Fabrics are flush with sparkle, sheen and mesmerizing detail for spring 2019, a season defined by delicate, ethereal buoyancy. The soft hues of ballet pink, champagne and twinkling iridescent swathes presented at Première Vision, Texworld and JETRO’s Textile Salon collectively signaled a sunny spell ahead.
Embroidery is spring’s leitmotif, realized across sheer fabrics, denims and cut jacquards. And, overarching industry trends of sustainability and technology were on full display at each show. Première Vision’s selection of sustainable fabrics was introduced in its Smart Creation Square, a new space that spotlighted 55 ecological materials from exhibitors, underscoring responsibly dyed fabrics, ethically manufactured materials and recycled fibers, either natural or synthetic. Organizers of the show said sustainability was at the core of its winter edition.

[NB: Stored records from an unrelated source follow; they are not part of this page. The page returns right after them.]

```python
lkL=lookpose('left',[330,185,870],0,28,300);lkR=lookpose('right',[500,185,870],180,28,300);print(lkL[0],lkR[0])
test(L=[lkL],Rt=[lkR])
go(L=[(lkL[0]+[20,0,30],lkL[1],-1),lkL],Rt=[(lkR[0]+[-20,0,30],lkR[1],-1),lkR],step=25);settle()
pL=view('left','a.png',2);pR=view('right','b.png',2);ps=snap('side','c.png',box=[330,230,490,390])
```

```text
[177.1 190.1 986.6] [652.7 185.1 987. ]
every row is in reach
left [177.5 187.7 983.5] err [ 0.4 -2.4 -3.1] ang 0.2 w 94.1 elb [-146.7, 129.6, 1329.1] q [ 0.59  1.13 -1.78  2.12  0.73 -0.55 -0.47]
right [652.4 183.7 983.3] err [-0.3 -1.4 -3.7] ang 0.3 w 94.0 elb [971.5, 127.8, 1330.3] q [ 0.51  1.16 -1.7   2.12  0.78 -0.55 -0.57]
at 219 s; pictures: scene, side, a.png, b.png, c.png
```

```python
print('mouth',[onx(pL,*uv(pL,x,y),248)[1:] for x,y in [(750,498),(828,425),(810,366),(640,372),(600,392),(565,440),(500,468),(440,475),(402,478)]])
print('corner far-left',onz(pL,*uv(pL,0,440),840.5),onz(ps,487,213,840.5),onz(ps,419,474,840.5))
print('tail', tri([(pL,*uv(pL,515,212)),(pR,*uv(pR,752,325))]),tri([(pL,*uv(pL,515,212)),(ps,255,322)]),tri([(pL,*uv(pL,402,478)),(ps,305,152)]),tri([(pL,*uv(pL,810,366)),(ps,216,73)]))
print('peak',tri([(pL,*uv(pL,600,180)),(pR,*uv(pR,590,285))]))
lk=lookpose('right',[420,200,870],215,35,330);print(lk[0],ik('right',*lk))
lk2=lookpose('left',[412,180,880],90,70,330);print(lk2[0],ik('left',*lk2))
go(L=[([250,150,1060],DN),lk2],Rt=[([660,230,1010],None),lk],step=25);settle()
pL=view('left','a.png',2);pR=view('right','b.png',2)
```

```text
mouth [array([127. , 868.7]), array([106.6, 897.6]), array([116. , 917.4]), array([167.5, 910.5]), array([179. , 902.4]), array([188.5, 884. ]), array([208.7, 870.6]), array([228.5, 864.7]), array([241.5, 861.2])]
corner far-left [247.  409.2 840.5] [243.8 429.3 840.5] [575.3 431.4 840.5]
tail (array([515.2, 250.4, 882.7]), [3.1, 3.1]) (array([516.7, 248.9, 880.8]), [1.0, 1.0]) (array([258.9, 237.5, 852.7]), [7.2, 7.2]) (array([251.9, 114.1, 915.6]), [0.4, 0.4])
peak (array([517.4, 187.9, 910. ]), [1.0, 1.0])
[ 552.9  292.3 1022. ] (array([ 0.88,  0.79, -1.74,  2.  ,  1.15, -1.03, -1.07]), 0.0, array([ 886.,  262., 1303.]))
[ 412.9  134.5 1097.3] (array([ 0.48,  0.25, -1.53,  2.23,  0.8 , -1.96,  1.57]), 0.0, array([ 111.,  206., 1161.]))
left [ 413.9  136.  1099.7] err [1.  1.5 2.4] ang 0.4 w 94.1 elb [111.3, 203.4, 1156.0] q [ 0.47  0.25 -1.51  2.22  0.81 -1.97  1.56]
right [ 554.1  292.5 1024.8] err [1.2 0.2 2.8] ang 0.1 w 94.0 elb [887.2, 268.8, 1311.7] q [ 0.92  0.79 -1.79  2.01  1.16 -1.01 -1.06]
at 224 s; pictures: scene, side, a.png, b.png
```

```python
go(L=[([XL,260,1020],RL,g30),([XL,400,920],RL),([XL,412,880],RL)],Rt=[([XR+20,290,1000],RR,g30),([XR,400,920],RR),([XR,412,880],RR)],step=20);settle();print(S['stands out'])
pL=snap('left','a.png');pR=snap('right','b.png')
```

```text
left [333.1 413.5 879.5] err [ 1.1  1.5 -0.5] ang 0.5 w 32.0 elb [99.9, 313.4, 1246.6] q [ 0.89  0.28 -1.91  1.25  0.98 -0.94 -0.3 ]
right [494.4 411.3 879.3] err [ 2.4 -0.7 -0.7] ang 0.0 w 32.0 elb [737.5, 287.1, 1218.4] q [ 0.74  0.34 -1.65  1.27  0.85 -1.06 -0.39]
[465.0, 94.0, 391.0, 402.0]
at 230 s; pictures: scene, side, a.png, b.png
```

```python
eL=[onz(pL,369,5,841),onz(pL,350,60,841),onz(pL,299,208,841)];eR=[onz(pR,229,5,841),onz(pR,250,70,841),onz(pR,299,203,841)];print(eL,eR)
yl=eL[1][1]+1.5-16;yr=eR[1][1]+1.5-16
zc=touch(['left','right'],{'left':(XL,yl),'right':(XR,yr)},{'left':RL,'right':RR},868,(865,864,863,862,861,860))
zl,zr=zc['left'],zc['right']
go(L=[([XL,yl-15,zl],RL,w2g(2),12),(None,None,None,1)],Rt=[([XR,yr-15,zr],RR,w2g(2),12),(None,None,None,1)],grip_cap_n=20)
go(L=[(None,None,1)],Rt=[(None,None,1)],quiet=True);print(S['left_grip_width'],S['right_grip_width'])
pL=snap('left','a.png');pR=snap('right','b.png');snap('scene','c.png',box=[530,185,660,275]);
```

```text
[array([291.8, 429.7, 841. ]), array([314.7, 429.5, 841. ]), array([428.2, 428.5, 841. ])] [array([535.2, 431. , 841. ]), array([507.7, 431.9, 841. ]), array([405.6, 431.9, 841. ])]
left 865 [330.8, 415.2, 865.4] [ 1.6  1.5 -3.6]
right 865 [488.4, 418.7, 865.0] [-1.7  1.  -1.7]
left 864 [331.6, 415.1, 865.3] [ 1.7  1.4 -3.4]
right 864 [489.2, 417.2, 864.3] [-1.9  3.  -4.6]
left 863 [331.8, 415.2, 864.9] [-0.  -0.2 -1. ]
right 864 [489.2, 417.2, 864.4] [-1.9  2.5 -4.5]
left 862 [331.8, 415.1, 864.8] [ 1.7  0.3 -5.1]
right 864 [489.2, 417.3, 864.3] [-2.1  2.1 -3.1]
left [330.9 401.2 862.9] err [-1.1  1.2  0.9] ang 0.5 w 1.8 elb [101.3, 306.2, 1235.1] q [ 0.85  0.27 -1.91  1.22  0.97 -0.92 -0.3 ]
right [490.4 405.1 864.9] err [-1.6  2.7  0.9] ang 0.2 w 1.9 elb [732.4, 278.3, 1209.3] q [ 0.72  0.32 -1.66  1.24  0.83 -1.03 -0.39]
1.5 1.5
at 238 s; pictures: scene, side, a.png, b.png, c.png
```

As sustainability is more central than ever before in textiles, naturally too is ethics, its ideological counterpart. Jyoti Jaiswal, cofounder of OMSutra, a fabric supplier to both independent and large-scale designers in the marketplace, told WWD, “People are going more and more for social enterprise. They want product that has a purpose behind it and that is made more ethically and sustainably.” She added, “Even the big giants are looking for companies that are doing sustainable sourcing. Everybody wants to make an impact to make things more peaceful. Peace is the ultimate thing that we’re looking for.”
And the uptick in consumer demand for technical fabrics saw a special exhibit from the Brooklyn Fashion + Design Accelerator at Texworld, which featured a 3-D knit structure fabric and patterned textile embedded with thermoforming yarn, while JETRO’s Textile Salon spotlighted breathable, wind protected and water-repellent materials, as well as synthetics and Coolmax fabrics.
Rachel Tobias, business development and community director at the BF+DA, told WWD, “There’s obviously high consumer demand — these products are really cool. But we’re also interested in getting into the space to address health-care needs and safety needs. We’re actually more interested in those kinds of things than necessarily making just cool, gimmicky [products], which, [can be] nice, but they’re not necessarily serving a need or sustainable.”